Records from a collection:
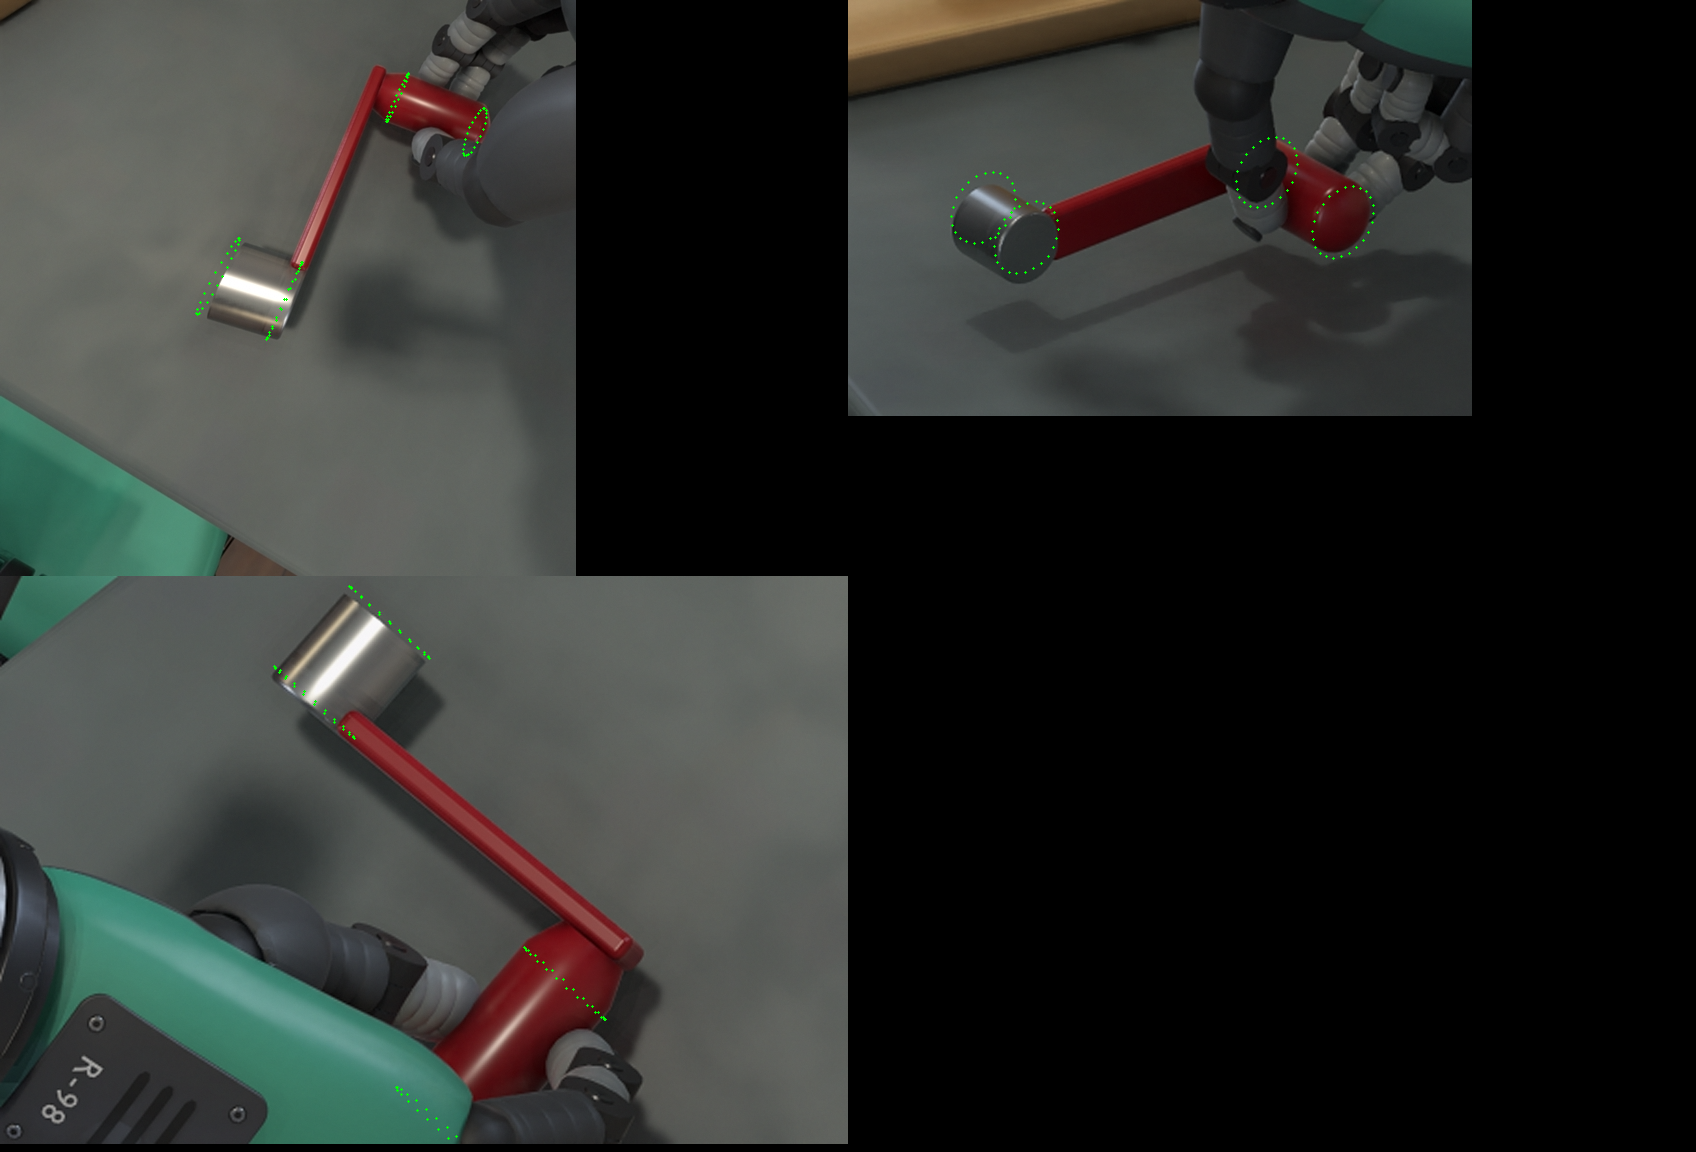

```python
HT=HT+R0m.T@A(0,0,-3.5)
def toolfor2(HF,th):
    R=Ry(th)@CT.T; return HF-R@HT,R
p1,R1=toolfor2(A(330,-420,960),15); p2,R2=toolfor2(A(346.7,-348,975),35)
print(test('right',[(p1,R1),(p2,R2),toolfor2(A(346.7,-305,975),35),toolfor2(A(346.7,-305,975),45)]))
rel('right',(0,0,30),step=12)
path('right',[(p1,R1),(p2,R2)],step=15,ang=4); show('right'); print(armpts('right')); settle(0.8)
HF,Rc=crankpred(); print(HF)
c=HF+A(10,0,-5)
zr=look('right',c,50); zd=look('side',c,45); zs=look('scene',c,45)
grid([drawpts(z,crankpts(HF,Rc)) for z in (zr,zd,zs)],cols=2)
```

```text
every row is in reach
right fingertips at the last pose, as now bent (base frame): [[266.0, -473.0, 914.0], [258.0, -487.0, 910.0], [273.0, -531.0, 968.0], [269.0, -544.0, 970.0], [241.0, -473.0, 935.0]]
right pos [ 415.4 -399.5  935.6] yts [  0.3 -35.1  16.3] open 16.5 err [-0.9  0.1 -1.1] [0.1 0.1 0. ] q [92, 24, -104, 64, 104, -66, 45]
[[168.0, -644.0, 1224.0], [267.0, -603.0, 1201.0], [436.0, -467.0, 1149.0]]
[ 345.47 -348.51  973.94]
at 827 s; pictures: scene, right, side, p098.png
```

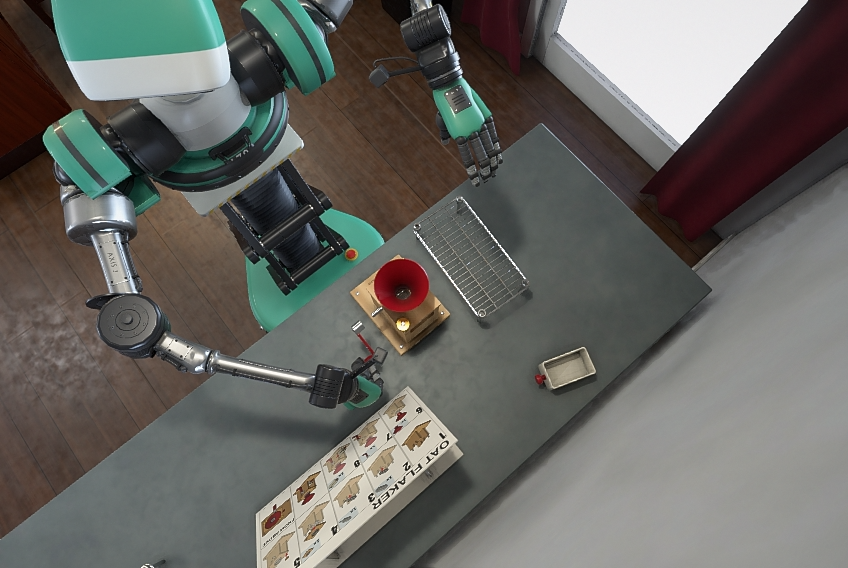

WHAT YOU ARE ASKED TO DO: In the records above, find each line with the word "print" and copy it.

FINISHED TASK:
print(test('right',[(p1,R1),(p2,R2),toolfor2(A(346.7,-305,975),35),toolfor2(A(346.7,-305,975),45)]))
path('right',[(p1,R1),(p2,R2)],step=15,ang=4); show('right'); print(armpts('right')); settle(0.8)
HF,Rc=crankpred(); print(HF)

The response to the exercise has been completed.